Advertisement

Senators Scold Radio Chain for Tuning Out Dixie Chicks

Share
Times Staff Writer

A posse of politicians Tuesday rode to the defense of the Dixie Chicks.

At a Senate Commerce Committee hearing, Sen. John McCain (R-Ariz.) led his colleagues in a tongue-lashing of radio giant Cumulus Media Inc. for its decision this spring to temporarily ban the country stars from some stations.

The ban came after lead singer Natalie Maines, upset as the White House prepared to invade Iraq, said during a March concert in London that she was ashamed that President Bush was from her home state of Texas.

At times likening the embargo to Nazi book-burnings and McCarthy-era blacklists, lawmakers said Cumulus’ action illustrated the potential danger of allowing corporations to amass nationwide broadcasting networks.

Advertisement

“It’s a strong argument about what media concentration has the possibility of doing,” McCain told Cumulus Chairman Lewis W. Dickey Jr. “If someone else offends you, and you decide to censor those people, my friend, the erosion of our 1st Amendment is in progress.”

If broadcasters are free to banish a musician, lawmakers asked, what’s to stop them from keeping a controversial politician off the air or silencing discussions about hot-button issues such as abortion or gun control? “This sends a chill down my spine,” said Sen. Byron L. Dorgan (D-N.D.).

Cumulus’ chairman said the 30-day Dixie Chicks ban wasn’t politically motivated. “This was not censorship by Cumulus,” Dickey said. “Cumulus has no political agenda. We were merely responding to listeners.”

Dickey said Maines’ comment about Bush sparked an unprecedented “hue and cry” from country music listeners.
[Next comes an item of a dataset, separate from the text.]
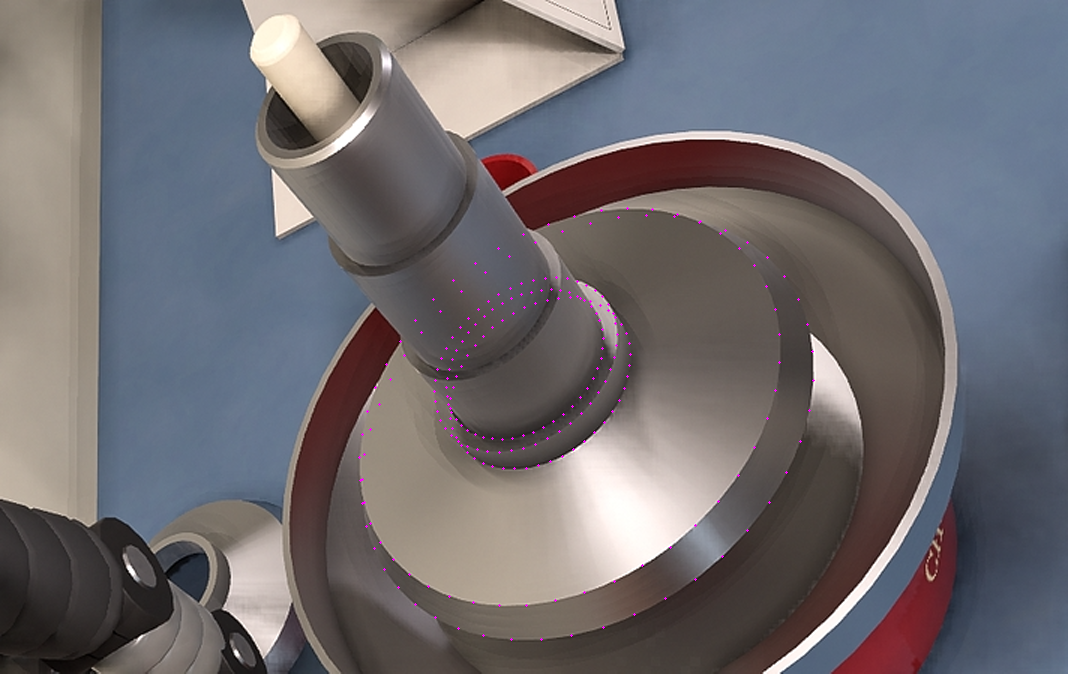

He denied that corporate executives gave their blessing to a promotion by one station in which Dixie Chicks CDs were smashed by a 33,000-pound tractor.

To underscore that the ban was a business rather than a political decision, Dickey noted that the company continued to air the band’s songs on its Top 40-format stations because those listeners hadn’t complained as much as others.

The group’s manager, Simon Renshaw of the Firm in Beverly Hills, told the senators that many complaints stemmed from an “organized campaign to vilify” the band.

Advertisement

He said radio stations should be free to decide which songs to air but complained that Cumulus’ decision “didn’t have anything to do with music.”

Lawmakers criticized Cumulus for caving in to a vocal group of listeners.

“In this country, every single day there is a hue and cry,” said Sen. Barbara Boxer (D-Calif.). “That’s what this country is all about.”

McCain said his primary concern was that corporate executives at Cumulus headquarters dictated the ban, not permitting local radio station managers to decide for themselves.

Dickey agreed that the company should have left the decision to local program directors, as did other radio station chains, including Clear Channel Communications Inc.

Atlanta-based Cumulus has more than 250 stations. It is the nation’s second-largest radio broadcaster, behind Clear Channel, which has about 1,200.

McCain, the committee’s chairman, is emerging as a leading opponent of radio consolidation. Last month, he proposed legislation that would require industry giants such as Clear Channel to sell some holdings to come into compliance with new media-ownership rules approved by the Federal Communications Commission.

Advertisement

“The stakes are very high right now,” said National Assn. of Broadcasters President Edward Fritts.